Hello -
Regarding the various codes, here is some additional information from Research Data Assistance Center (ResDAC):
FHIR variable: paidbypatient
Blue Button Varname: ptnt_pay_amt
Definition: This variable is the dollar amount that the beneficiary paid for the PDE without being reimbursed by a third party.The amount includes all copayments, coinsurance, deductible, or other patient payment amounts, and comes directly from the source PDE. This amount contributes to a beneficiary's true out-of-pocket (TrOOP) costs, but only if it is for a Part D-covered drug (i.e., spending on non-covered drugs does not count toward the TrOOP amount).
There are also codes that are sometimes considered part of member liability that was paid by a third-party payer. Note that these two variables are often $0 as discussed in this video (See the discussion about the member liability question at the 20:15 mark)
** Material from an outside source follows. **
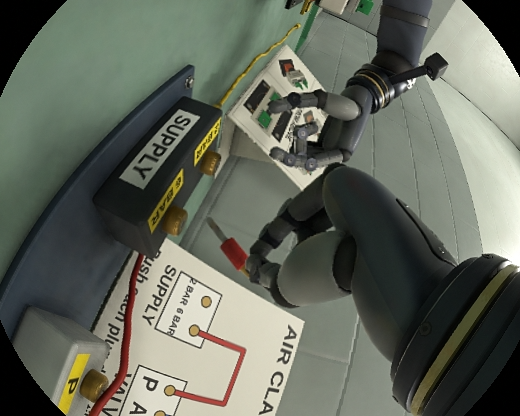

FHIR variable: priorpayerpaid Blue Button Varname: other_troop_amt Definition: This is the amount of any payment made by other third-party payers that reduces the beneficiary’s liability for the PDE and counts towards Part D’s true out-of-pocket (TrOOP) requirement. Two examples are payments by qualified state pharmacy assistance programs or charities. This variable does not include amounts covered by the Part D low-income subsidy.
FHIR variable: priorpayerpaid Blue Button Varname: plro_amt Definition: This is the amount of any payment by other third-party payers that reduces the beneficiary’s liability for the PDE but does not count towards Part D’s true out-of-pocket (TrOOP) requirement. Examples include payments by group health plans, worker's compensation, and governmental programs like the Veterans Administration and TRICARE.